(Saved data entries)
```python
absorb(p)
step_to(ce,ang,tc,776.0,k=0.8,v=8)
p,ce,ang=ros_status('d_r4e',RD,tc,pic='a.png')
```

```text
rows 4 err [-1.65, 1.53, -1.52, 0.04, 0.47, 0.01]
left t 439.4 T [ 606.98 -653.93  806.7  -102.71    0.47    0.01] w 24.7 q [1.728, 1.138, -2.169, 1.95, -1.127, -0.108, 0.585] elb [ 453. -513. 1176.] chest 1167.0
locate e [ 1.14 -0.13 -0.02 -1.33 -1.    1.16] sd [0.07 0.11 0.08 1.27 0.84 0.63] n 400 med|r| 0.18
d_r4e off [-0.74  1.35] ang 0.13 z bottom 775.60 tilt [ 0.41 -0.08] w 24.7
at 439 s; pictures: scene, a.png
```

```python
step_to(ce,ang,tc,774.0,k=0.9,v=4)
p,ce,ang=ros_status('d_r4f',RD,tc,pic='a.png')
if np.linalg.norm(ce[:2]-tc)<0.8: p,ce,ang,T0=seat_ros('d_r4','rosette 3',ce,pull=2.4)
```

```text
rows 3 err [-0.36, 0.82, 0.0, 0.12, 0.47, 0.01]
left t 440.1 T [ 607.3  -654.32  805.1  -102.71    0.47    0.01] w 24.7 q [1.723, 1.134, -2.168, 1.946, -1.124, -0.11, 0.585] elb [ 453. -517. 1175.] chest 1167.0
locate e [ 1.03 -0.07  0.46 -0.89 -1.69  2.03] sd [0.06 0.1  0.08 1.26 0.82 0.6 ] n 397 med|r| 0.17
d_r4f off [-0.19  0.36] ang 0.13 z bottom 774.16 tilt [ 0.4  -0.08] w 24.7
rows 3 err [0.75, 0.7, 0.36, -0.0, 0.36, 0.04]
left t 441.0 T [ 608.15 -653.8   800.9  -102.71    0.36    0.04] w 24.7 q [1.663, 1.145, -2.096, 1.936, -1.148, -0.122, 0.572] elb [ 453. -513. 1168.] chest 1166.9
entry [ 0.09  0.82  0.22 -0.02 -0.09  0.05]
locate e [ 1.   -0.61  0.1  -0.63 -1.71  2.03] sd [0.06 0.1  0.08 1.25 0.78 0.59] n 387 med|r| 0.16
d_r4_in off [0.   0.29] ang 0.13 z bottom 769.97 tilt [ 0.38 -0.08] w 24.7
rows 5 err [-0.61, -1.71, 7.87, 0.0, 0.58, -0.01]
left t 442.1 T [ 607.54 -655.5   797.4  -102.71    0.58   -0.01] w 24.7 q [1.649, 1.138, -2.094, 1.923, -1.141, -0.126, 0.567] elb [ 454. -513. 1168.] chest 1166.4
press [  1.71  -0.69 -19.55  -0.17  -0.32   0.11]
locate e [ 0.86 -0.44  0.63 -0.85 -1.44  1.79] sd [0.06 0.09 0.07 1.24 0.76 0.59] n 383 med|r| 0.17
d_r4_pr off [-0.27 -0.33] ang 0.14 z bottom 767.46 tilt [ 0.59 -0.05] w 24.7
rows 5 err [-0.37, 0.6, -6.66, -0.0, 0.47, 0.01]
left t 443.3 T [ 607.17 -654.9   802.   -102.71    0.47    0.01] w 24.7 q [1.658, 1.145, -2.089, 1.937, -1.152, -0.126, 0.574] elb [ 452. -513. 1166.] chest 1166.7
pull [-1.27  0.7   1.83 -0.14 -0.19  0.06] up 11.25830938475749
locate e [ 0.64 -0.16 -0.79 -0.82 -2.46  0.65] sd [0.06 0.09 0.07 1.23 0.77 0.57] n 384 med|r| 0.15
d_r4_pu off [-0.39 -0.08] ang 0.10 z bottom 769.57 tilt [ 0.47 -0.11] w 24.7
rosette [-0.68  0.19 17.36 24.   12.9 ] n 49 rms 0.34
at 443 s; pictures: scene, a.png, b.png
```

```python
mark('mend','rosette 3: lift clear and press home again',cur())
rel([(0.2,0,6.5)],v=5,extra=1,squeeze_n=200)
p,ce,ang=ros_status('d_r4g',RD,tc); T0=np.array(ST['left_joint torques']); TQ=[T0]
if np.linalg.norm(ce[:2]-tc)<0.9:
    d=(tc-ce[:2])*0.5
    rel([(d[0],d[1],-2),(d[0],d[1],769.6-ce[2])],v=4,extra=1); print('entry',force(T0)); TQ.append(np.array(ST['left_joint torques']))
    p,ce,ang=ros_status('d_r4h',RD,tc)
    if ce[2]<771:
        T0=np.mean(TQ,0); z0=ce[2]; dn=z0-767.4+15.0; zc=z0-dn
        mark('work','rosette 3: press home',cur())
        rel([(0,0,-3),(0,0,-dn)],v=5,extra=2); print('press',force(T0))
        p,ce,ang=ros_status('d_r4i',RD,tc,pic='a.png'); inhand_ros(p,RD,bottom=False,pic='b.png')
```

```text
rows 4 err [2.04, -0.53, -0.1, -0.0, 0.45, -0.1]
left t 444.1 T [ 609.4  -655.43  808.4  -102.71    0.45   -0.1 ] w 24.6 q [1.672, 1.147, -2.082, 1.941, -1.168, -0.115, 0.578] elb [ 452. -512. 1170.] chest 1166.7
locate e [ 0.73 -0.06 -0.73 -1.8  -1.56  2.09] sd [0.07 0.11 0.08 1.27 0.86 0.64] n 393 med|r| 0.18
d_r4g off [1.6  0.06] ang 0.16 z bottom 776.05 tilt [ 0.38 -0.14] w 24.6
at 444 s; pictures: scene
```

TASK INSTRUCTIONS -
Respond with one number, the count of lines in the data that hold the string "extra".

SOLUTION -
3